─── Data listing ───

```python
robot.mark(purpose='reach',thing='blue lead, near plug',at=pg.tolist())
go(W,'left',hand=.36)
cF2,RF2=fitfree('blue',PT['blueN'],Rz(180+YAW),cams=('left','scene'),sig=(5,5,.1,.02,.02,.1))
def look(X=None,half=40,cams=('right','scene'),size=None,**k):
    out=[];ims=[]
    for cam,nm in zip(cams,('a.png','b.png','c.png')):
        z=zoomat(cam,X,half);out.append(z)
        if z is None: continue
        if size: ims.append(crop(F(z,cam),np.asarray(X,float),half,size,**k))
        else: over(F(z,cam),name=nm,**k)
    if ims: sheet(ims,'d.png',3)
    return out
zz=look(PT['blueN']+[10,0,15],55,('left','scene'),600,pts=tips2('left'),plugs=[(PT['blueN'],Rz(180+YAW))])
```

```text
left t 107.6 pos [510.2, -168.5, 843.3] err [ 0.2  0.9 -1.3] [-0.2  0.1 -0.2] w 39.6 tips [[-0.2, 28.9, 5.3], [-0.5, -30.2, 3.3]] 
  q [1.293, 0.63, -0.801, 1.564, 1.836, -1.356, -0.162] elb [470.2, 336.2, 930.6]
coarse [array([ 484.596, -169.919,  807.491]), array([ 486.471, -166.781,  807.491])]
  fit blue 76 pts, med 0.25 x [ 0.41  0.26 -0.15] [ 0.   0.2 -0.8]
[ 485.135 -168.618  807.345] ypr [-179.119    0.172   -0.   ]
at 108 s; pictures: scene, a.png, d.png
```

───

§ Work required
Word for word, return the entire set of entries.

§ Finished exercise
```python
robot.mark(purpose='reach',thing='blue lead, near plug',at=pg.tolist())
go(W,'left',hand=.36)
cF2,RF2=fitfree('blue',PT['blueN'],Rz(180+YAW),cams=('left','scene'),sig=(5,5,.1,.02,.02,.1))
def look(X=None,half=40,cams=('right','scene'),size=None,**k):
    out=[];ims=[]
    for cam,nm in zip(cams,('a.png','b.png','c.png')):
        z=zoomat(cam,X,half);out.append(z)
        if z is None: continue
        if size: ims.append(crop(F(z,cam),np.asarray(X,float),half,size,**k))
        else: over(F(z,cam),name=nm,**k)
    if ims: sheet(ims,'d.png',3)
    return out
zz=look(PT['blueN']+[10,0,15],55,('left','scene'),600,pts=tips2('left'),plugs=[(PT['blueN'],Rz(180+YAW))])
```

```text
left t 107.6 pos [510.2, -168.5, 843.3] err [ 0.2  0.9 -1.3] [-0.2  0.1 -0.2] w 39.6 tips [[-0.2, 28.9, 5.3], [-0.5, -30.2, 3.3]] 
  q [1.293, 0.63, -0.801, 1.564, 1.836, -1.356, -0.162] elb [470.2, 336.2, 930.6]
coarse [array([ 484.596, -169.919,  807.491]), array([ 486.471, -166.781,  807.491])]
  fit blue 76 pts, med 0.25 x [ 0.41  0.26 -0.15] [ 0.   0.2 -0.8]
[ 485.135 -168.618  807.345] ypr [-179.119    0.172   -0.   ]
at 108 s; pictures: scene, a.png, d.png
```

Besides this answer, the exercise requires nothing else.